Edited 2011-03-02 23:33 (UTC)

[identity profile] ratherastory.livejournal.com 2011-03-02 11:35 pm (UTC)(link)
Ah, okay. The "I'm going to hate myself in the morning" kind of consensual sex. Makes a certain amount of sense.

[identity profile] de-nugis.livejournal.com 2011-03-02 11:38 pm (UTC)(link)
I'm not sure I could lay out quasi-legal definitions, but some scenarios that often get labeled dubcon:

Sex pollen: neither partner is coercing or manipulating the other, both are affected by an outside influence, they agree, in that situation, to have sex with each other. (I think if you have a conscious agent, rather than sex pollen, forcing two people to have sex, writers are more likely to label it noncon for both parties, even if they both consent to each other within the constraints of the outside compulsion).

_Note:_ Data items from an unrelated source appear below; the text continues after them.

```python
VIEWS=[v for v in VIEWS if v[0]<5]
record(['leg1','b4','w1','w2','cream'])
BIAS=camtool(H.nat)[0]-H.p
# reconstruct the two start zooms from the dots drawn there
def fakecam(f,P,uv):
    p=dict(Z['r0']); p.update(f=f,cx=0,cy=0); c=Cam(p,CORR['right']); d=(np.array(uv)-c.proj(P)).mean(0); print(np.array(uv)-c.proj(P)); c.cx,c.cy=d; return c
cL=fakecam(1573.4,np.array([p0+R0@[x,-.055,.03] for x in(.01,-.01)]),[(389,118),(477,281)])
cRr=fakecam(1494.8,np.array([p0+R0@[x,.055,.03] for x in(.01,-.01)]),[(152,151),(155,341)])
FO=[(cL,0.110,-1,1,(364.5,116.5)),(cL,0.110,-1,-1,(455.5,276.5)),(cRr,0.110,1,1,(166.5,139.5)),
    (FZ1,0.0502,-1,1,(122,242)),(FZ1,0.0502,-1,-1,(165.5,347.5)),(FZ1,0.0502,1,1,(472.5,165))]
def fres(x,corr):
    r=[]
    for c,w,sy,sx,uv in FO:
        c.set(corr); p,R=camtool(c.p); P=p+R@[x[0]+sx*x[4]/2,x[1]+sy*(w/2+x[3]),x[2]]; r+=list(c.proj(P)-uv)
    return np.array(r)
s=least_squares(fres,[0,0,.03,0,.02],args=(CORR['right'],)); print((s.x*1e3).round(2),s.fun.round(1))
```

Sex between people who habitually have consensual sex, in which consent is given, but where the consenter's -- who is usually also the initiator when this is written lightheartedly -- judgment is impaired by drink or fever or whatever.

Sex in which one partner is not consciously or deliberately manipulating or pressuring the other, but in which the other is giving consent out of a sense of emotional obligation or desperation rather than because they truly, positively want the sex, with the other party unaware that the consent is not wholehearted.

This is observational, rather than analytical.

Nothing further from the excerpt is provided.